The buyer is Colony Capital, a US private equity group, which is paying €4 billion (£2.7 billion) for 65 per cent of Tamoil and Oilinvest, a Dutch company which owns several refineries and distribution businesses.
The deal follows the signing last week of a pact between BP and Libya’s National Oil Corporation, which will enable the British multinational to explore Libya’s extensive hydrocarbon reserves for the first time in three decades.
The sale of Tamoil has been lengthy and tortuous, mired in the complexity of Libya’s internal politics. First mooted in April 2005, BNP Paribas was hired to conduct an auction, and despite several rounds of bids and a pack of potential buyers including Total, Repsol and Lukoil, the process failed to elicit a winner acceptable to Tripoli.
At one point a consortium of private equity firms including Carlyle and CVC were thought to be close to a deal, but failed to secure an agreement. Kazmunaigas, the Kazakh national oil company, also was a major contender after winning a formal auction. However, the Libyans were unimpressed by its $3 billion (£1.5 billion) bid and caused consternation by snubbing the deal.

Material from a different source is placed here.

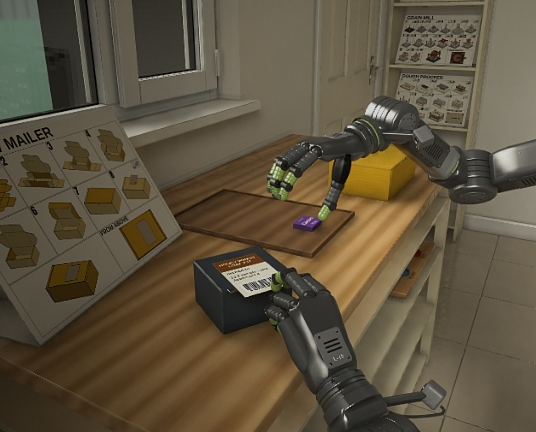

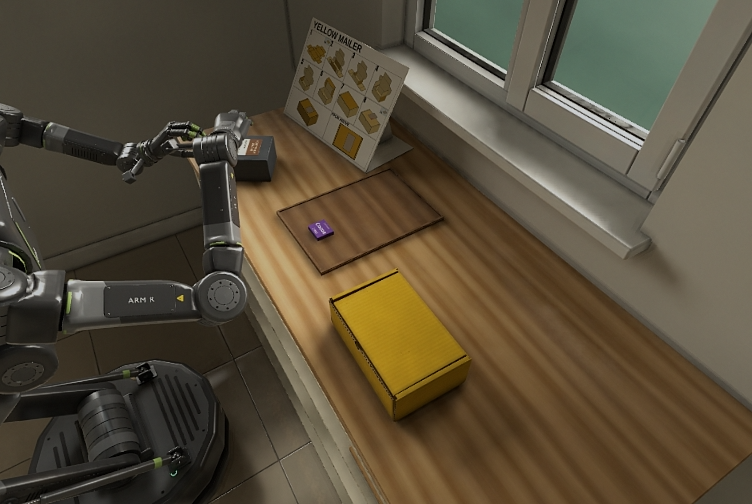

The process got off to a shaky start in 2005 when Saadi Gaddafi, son of the Libyan leader, Muammar Gaddafi, explained the rationale for selling out in modest terms. “To sell less than the majority maybe is good,” he said. “But you know the reason to sell is very specific. The fact is there is a problem in Tamoil, or Libya doesn’t want Tamoil, so it’s just to escape.”
The Libyan Government acquired Tamoil in 1988, a period when crude oil prices were weak and Opec countries were keen to venture abroad to secure outlets for their crude production. while capturing some of the downstream retailing margin monopolised by the major Western oil companies.

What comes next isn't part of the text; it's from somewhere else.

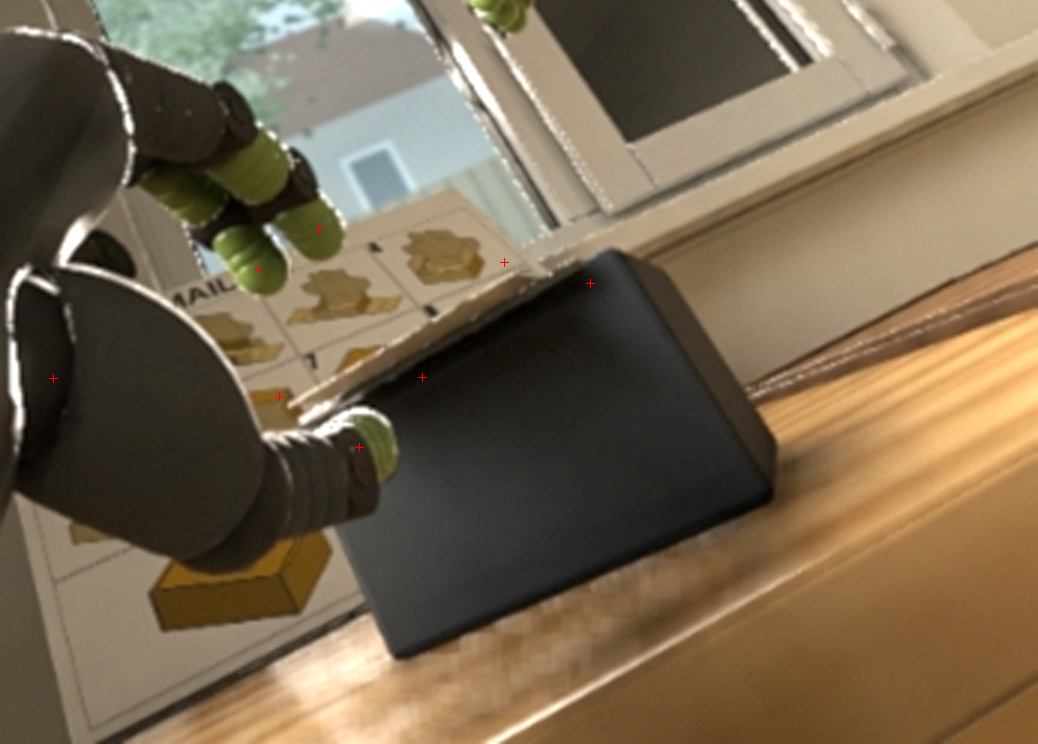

Libya followed the lead of Kuwait Petroleum Corporation, which bought refineries and established the Q8 brand, while Venezuela established Citgo in the US.
Tamoil has some 3,000 petrol stations in Europe and boasts 10 per cent of the Italian petrol market. In 2005 it sponsored Juventus, the Italian football club, in a deal reckoned to be the biggest such financial transaction, worth €110 million for five years.
Tamoil owns three refineries: a plant in Cremona, Italy with 90,000 barrels per day output; one in Hamburg producing 100,000 barrels per day; and a 72,000 bpd plant in Switzerland. It is expanding in Africa, investing $300 million in a Kenyan refinery.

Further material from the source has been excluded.